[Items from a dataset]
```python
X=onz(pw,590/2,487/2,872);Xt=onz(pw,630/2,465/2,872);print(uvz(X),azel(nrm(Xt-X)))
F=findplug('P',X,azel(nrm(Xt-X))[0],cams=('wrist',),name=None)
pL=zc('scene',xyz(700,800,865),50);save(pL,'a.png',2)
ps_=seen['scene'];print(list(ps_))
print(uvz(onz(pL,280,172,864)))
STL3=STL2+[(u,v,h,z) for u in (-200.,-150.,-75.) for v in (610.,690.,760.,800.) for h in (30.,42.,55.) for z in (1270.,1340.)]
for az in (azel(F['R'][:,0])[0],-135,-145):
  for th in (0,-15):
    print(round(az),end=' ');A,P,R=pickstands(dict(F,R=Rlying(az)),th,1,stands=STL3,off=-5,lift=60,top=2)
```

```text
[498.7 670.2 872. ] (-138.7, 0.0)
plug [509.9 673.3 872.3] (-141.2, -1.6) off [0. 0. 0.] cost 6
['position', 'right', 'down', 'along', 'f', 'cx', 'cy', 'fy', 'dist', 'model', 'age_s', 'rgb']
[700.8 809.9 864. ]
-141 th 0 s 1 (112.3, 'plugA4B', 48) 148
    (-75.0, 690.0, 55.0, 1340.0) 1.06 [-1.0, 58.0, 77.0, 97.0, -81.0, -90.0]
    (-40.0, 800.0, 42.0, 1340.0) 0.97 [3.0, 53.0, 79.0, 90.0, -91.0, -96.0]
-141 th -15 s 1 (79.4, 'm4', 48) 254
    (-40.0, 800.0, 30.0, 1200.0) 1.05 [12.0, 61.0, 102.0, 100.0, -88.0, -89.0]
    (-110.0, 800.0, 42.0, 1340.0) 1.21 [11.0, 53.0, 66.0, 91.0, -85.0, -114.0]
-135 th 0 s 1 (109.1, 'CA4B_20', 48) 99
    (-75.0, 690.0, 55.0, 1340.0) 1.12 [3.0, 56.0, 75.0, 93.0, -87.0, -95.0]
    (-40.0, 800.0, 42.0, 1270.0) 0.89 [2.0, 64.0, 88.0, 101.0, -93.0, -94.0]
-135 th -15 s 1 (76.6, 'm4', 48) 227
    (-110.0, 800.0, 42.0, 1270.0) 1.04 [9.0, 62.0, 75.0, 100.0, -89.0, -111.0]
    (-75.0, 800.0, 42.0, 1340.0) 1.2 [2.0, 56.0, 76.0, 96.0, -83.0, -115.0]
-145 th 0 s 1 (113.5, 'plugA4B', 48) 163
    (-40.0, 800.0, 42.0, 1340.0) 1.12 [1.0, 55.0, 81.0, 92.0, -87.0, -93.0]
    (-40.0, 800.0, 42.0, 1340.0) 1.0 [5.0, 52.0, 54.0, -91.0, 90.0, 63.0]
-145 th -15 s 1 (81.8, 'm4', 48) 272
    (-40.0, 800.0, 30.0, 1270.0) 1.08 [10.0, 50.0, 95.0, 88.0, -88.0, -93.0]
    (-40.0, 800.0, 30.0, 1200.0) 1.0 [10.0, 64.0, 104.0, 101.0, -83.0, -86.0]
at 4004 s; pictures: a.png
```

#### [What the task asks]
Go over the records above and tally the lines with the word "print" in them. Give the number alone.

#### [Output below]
4